Teaching moves online

This hopefulness lasted until about mid-October. I was lucky to be able to attend in-person seminars for my intensive German course in September, and managed to make a good few friends who were in the same boat as me. We made the most of the relaxed coronavirus regulations and spent our evenings (and sometimes afternoons too) in beer gardens and bars, making the most of the blissfully sunny September. 

As the university semester raced closer, and the number of Covid-19 cases in Germany started to rise, it slowly dawned on us that this relative freedom would soon be snatched from our clutches. So ensued a sort of freshers-week frenzy whereby we all tried to fit a semester’s worth of experiences into our first months in Germany.

Sophie Shanahan with friends at the Neues Rathaus in Hanover. Photo courtesy of Sophie Shanahan.

I am grateful that I managed to visit so many new cities in those first weeks, and my Semesterticket (a pass given to students in Germany which allows them to travel across their local region for free) definitely came in useful. 

READ ALSO: Studying in Germany: These are the words you need to know

It then became clear that our teaching for the semester was going to be online. I soon had to forget all ideas of cycling to class in my university’s main teaching building - nicknamed the castle as it was once a Prussian palace - and accept that the majority of my mornings would be spent sitting alone at my stark desk, staring out at the bleak 1960s lab buildings that stopped almost all light from making its way through my window. 

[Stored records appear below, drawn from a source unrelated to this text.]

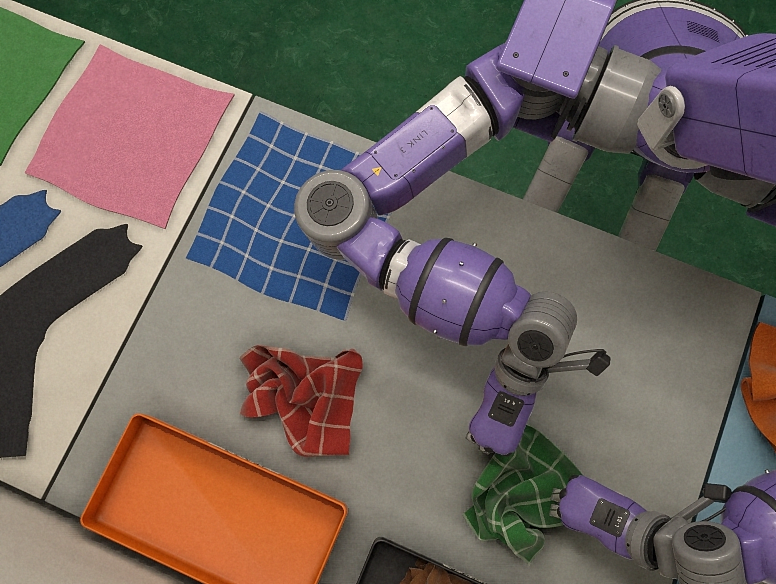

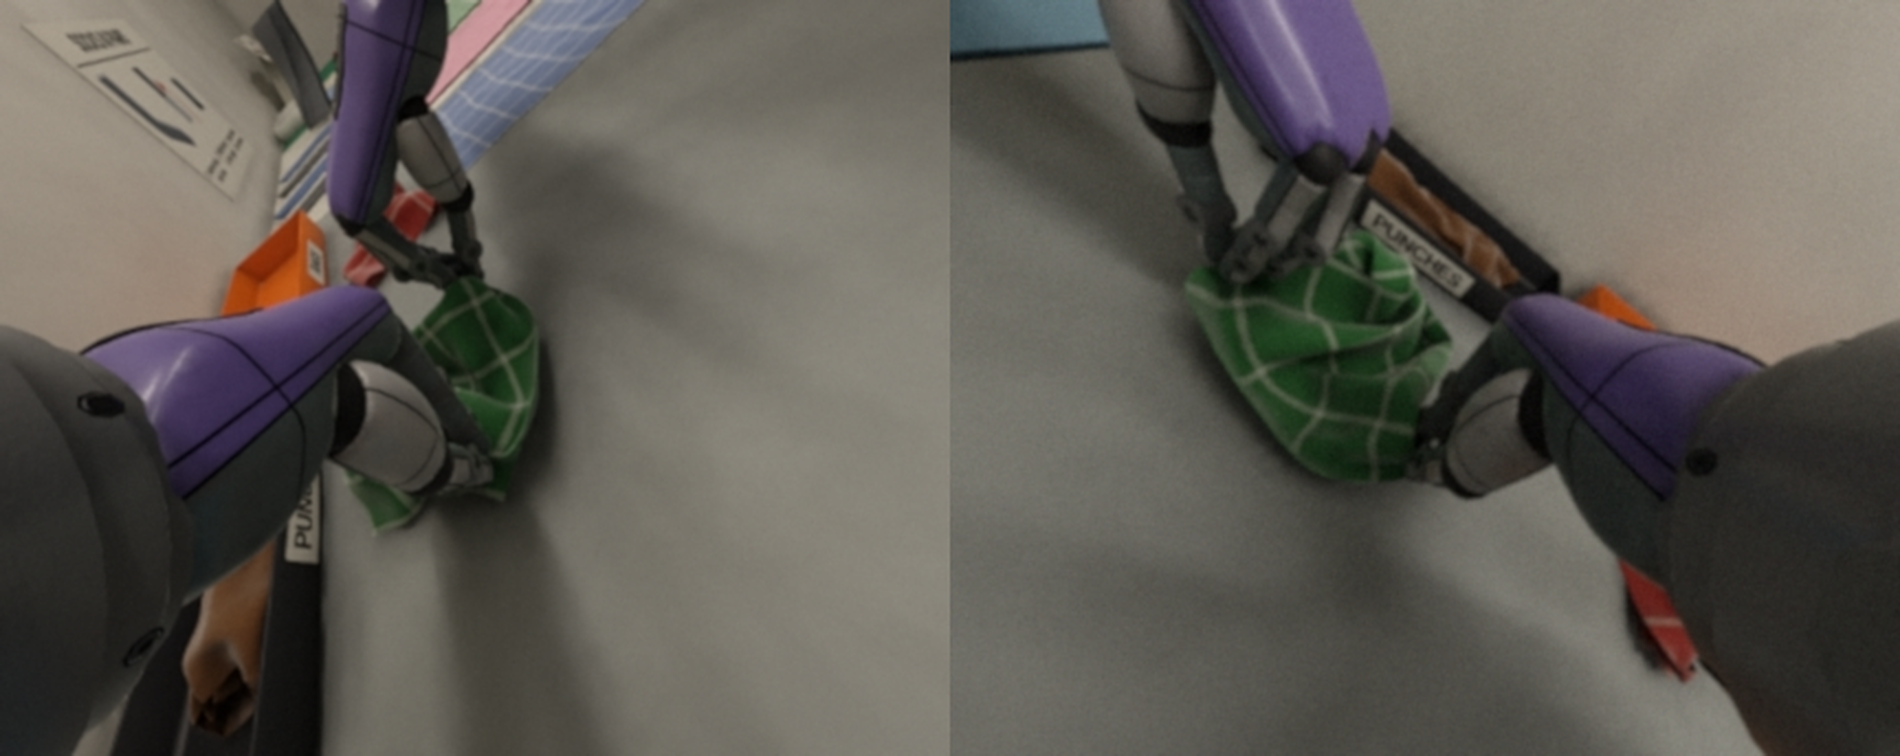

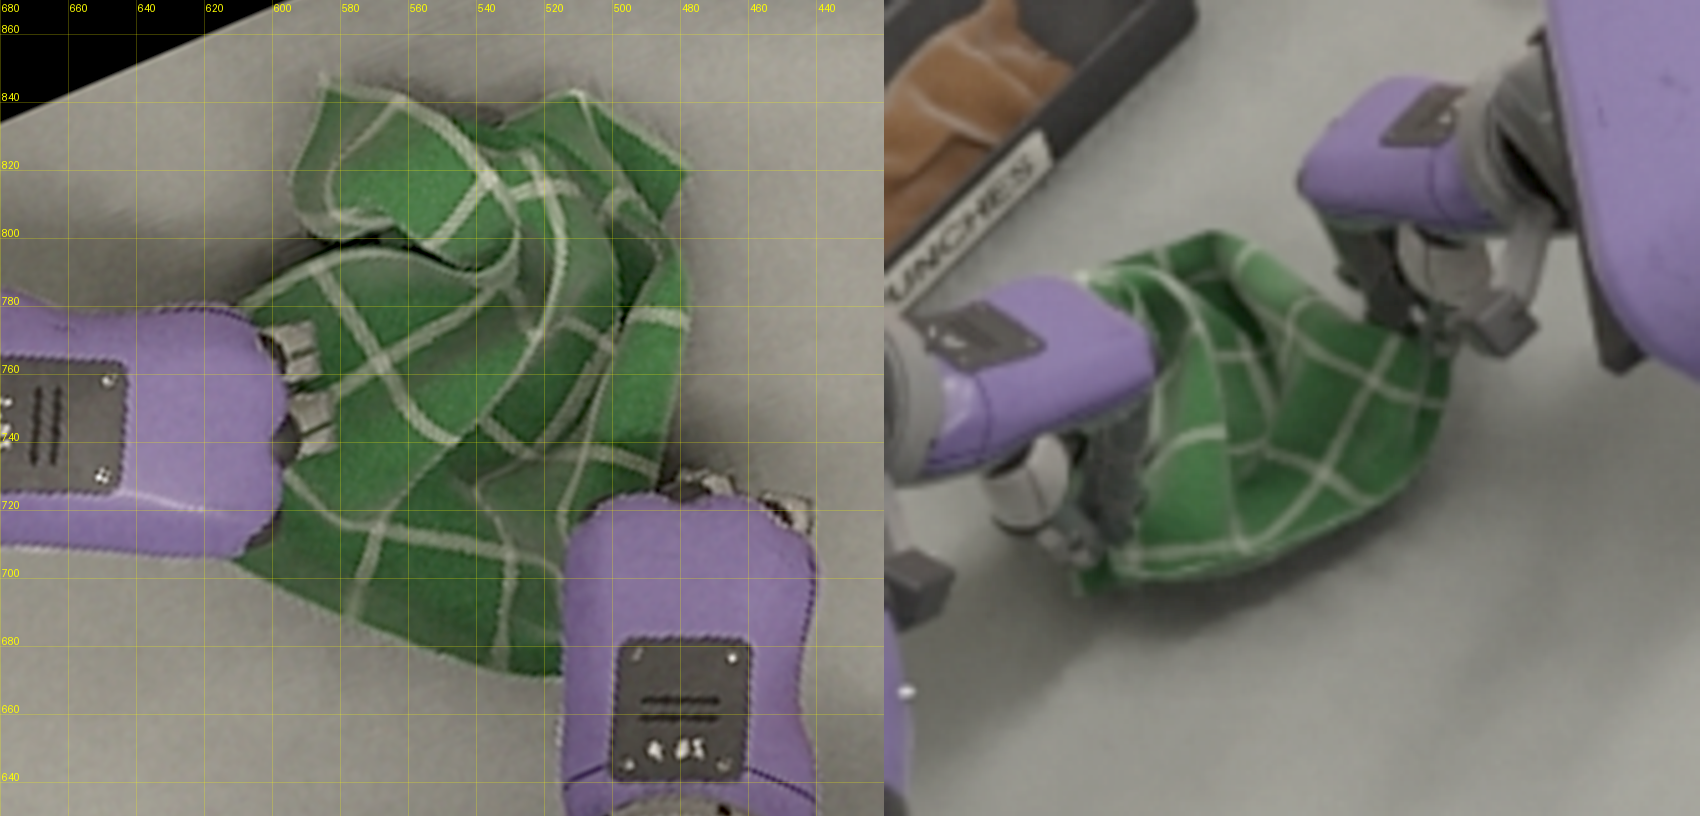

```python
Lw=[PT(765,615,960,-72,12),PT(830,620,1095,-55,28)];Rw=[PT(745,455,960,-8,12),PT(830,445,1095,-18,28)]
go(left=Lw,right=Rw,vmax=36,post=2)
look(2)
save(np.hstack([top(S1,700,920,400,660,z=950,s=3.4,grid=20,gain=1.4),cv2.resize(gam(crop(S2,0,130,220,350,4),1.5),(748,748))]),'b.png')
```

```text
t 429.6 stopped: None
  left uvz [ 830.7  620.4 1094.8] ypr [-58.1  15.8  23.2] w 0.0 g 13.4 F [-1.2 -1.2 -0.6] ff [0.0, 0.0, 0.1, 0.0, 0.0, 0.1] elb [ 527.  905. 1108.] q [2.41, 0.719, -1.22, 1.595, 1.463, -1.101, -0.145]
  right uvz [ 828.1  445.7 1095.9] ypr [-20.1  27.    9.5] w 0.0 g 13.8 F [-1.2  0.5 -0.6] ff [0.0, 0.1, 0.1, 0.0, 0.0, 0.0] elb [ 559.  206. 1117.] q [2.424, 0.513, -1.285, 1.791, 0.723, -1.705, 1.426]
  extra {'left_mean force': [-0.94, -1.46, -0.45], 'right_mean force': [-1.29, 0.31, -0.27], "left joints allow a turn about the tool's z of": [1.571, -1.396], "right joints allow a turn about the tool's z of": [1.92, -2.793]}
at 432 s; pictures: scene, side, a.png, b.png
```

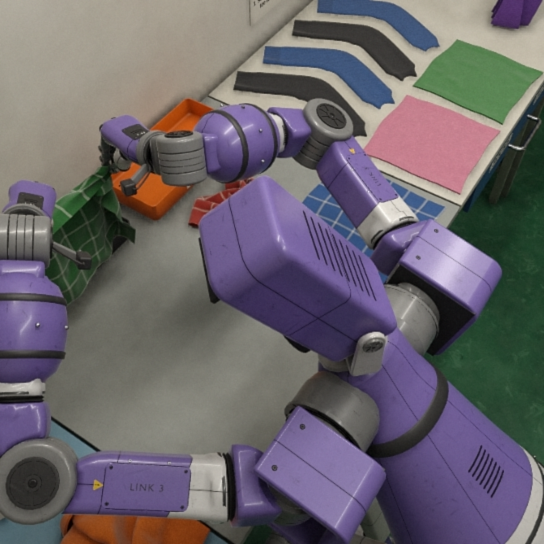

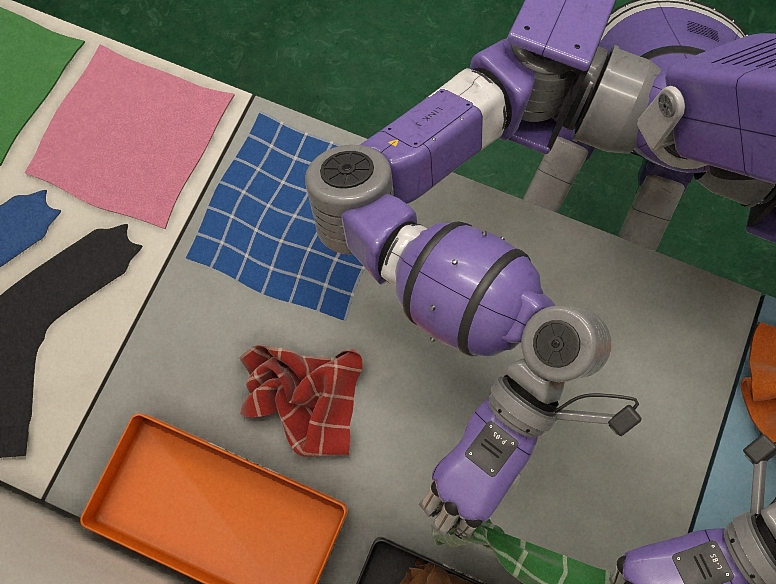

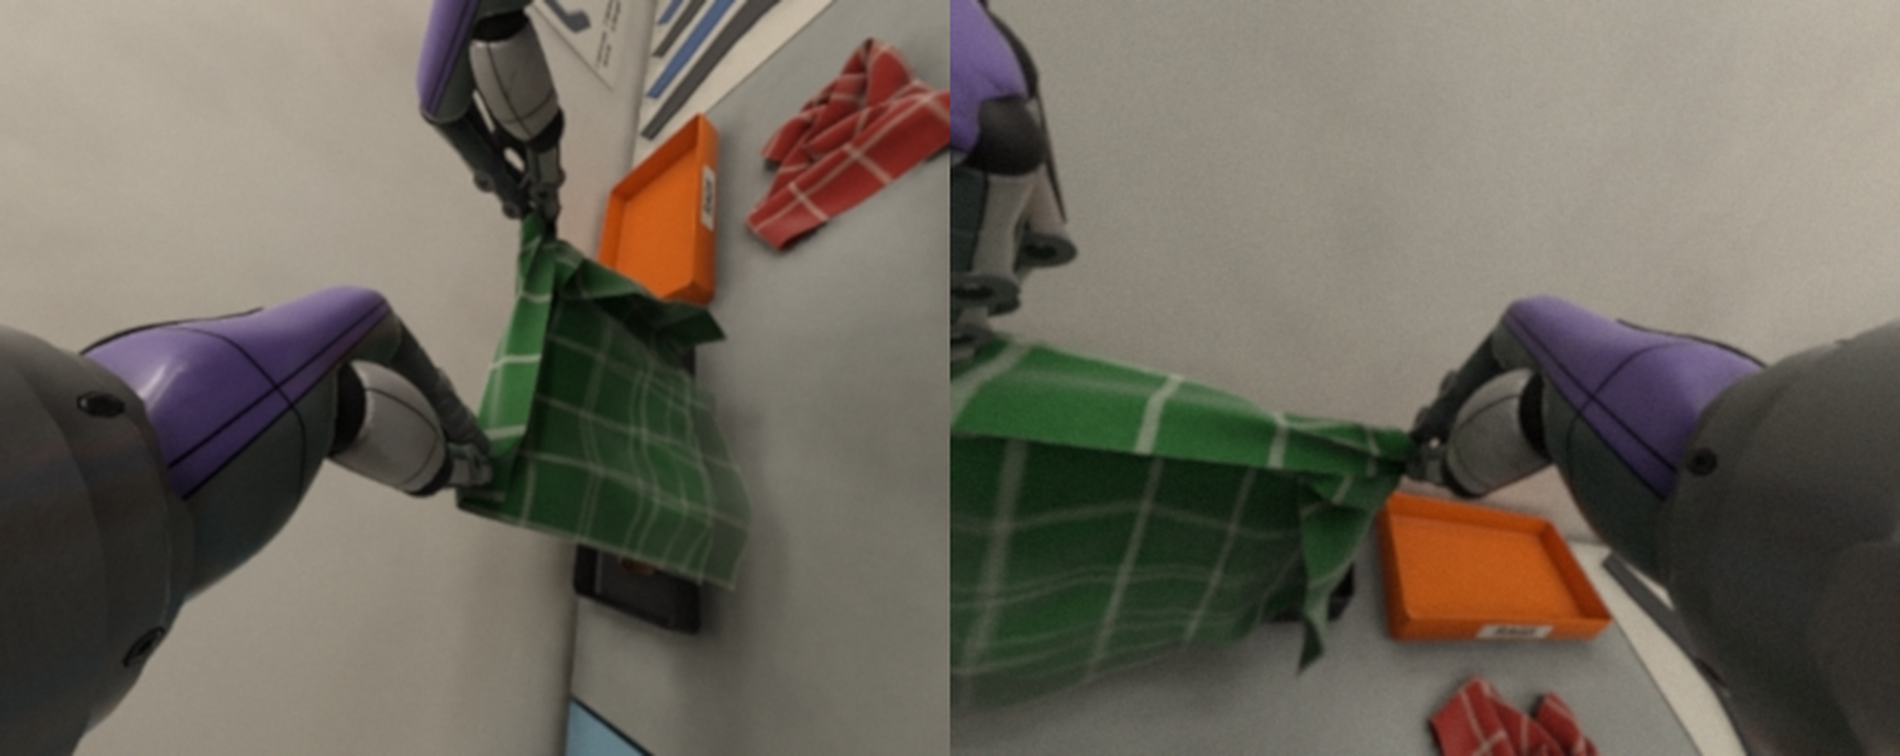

I must say I am incredibly grateful to have made such close and supportive friends during my early days in Germany, I am not sure I could have endured the isolation of the lockdown period without them. Moving to a new country on your own is disorientating enough as it is, and the imposition of ever-changing lockdown restrictions meant it was harder than ever to feel settled. 

We made do though and, as our Semestertickets began to gather dust, beer gardens were swapped for parks, restaurants for dingy student kitchens. Almost everyone I know was still able to form some firm friendships over here, perhaps made even firmer by a shared frustration with the seemingly endless restrictions.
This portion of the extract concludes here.